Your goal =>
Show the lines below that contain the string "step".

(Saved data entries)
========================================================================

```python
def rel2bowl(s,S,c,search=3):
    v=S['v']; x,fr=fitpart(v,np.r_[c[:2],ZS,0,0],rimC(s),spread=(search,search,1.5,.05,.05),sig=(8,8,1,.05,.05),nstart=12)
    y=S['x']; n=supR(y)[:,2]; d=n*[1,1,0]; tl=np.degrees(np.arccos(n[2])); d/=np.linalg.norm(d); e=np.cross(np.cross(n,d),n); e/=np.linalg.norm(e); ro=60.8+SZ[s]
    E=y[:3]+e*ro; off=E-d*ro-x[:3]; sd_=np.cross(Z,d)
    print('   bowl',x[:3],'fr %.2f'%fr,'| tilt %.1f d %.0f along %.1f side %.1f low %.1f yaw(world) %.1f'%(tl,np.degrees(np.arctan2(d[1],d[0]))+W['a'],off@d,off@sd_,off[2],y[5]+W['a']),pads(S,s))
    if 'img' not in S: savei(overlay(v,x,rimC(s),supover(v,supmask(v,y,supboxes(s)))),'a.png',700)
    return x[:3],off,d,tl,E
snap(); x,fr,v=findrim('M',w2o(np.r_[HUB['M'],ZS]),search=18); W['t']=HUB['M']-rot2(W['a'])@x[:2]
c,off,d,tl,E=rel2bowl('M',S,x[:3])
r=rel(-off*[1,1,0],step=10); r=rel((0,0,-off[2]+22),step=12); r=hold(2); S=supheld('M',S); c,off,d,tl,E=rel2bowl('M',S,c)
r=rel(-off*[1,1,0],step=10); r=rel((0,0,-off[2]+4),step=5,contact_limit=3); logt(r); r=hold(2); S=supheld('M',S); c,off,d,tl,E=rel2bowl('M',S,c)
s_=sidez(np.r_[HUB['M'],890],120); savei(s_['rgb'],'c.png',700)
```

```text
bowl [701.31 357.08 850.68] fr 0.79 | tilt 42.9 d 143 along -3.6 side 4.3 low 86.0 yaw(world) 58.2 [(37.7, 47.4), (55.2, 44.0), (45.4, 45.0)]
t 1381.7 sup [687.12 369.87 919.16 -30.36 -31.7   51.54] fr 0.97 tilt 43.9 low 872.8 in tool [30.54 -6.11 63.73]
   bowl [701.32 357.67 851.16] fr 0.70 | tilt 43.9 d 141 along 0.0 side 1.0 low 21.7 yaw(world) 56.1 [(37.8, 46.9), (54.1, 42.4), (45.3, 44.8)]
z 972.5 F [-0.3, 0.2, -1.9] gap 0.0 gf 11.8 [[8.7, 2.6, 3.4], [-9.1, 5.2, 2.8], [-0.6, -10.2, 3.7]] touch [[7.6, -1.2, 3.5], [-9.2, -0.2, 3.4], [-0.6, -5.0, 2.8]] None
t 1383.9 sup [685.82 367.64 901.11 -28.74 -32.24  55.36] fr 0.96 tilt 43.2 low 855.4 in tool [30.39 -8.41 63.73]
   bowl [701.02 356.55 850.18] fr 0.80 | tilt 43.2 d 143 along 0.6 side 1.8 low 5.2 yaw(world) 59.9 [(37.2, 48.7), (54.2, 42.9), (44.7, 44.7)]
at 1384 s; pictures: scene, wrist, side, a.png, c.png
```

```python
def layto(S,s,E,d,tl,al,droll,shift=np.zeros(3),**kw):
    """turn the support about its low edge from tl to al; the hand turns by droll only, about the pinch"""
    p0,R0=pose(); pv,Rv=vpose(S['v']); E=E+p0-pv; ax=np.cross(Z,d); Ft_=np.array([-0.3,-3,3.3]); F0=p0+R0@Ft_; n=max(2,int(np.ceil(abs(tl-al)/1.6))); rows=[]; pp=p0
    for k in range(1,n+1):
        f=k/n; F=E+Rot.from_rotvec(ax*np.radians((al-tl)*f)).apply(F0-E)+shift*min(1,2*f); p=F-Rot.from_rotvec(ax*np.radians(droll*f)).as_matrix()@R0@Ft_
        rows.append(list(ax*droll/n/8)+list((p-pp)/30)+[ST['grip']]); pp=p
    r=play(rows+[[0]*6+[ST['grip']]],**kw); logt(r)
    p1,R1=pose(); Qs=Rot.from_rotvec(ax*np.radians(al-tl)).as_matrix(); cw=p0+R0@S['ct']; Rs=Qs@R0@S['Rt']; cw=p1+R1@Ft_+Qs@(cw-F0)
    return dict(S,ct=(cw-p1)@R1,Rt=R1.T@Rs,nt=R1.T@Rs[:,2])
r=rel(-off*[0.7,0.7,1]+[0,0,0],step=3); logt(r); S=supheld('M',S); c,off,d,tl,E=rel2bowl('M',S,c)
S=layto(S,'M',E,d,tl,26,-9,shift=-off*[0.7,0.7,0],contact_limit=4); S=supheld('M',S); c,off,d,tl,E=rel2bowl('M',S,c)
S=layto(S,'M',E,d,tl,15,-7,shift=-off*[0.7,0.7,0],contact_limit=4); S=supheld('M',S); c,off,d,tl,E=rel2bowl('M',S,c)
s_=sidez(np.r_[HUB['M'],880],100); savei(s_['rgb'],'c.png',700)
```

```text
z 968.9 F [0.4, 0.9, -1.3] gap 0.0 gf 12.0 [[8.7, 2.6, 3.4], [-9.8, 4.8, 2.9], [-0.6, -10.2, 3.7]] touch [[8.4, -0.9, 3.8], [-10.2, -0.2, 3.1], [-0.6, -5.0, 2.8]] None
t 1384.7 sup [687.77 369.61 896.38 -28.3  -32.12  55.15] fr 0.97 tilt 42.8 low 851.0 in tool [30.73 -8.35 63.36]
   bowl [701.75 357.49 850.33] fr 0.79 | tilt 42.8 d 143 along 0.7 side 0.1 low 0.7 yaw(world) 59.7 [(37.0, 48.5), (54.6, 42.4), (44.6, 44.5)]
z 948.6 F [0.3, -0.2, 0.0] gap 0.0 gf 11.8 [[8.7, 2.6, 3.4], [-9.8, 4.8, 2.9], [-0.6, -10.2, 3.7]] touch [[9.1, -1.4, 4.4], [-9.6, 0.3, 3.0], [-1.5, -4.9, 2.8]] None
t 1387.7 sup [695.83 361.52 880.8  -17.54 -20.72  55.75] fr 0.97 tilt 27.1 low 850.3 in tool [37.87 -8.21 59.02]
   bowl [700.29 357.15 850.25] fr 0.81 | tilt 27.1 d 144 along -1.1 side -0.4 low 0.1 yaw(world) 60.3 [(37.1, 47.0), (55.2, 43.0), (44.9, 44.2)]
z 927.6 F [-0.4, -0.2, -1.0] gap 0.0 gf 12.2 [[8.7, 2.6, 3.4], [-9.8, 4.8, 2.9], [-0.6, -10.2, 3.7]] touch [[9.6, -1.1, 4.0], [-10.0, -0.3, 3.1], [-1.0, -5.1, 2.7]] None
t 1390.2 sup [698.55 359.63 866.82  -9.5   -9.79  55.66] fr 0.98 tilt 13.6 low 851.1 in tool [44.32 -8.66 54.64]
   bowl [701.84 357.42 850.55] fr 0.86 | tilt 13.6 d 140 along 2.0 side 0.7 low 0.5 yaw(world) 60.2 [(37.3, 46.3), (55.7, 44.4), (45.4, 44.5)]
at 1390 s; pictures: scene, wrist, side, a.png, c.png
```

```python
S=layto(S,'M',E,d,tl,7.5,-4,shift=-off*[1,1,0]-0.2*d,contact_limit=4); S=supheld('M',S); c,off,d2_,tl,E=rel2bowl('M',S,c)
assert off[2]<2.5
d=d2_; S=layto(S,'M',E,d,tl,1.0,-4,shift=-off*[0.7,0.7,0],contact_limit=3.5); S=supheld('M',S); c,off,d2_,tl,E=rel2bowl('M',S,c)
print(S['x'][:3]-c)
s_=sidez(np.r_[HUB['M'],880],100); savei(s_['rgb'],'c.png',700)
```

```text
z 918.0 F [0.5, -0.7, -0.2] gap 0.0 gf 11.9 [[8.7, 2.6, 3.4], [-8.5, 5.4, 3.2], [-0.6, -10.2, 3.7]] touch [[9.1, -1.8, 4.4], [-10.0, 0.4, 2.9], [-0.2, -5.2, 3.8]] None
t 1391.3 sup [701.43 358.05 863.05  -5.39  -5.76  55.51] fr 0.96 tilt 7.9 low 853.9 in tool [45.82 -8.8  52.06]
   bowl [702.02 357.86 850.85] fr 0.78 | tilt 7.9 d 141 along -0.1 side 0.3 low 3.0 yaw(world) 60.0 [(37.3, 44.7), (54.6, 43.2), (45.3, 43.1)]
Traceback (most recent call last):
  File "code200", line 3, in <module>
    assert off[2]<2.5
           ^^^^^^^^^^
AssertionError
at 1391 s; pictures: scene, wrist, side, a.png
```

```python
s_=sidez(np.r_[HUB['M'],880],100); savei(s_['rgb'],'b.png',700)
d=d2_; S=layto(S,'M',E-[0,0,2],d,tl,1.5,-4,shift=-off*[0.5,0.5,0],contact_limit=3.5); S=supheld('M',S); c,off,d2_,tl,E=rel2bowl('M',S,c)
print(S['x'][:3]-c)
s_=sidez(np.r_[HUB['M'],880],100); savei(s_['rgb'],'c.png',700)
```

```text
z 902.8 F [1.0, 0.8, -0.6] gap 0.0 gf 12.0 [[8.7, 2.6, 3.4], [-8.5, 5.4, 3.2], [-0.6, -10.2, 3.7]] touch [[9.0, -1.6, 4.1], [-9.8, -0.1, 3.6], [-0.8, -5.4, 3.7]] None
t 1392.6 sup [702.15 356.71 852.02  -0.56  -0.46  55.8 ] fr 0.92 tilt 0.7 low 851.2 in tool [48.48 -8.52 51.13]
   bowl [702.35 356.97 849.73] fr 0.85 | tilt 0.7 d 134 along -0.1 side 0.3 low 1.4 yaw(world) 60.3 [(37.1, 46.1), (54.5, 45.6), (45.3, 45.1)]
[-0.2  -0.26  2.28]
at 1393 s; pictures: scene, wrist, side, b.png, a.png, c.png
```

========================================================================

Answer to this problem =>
r=rel(-off*[1,1,0],step=10); r=rel((0,0,-off[2]+22),step=12); r=hold(2); S=supheld('M',S); c,off,d,tl,E=rel2bowl('M',S,c)
r=rel(-off*[1,1,0],step=10); r=rel((0,0,-off[2]+4),step=5,contact_limit=3); logt(r); r=hold(2); S=supheld('M',S); c,off,d,tl,E=rel2bowl('M',S,c)
r=rel(-off*[0.7,0.7,1]+[0,0,0],step=3); logt(r); S=supheld('M',S); c,off,d,tl,E=rel2bowl('M',S,c)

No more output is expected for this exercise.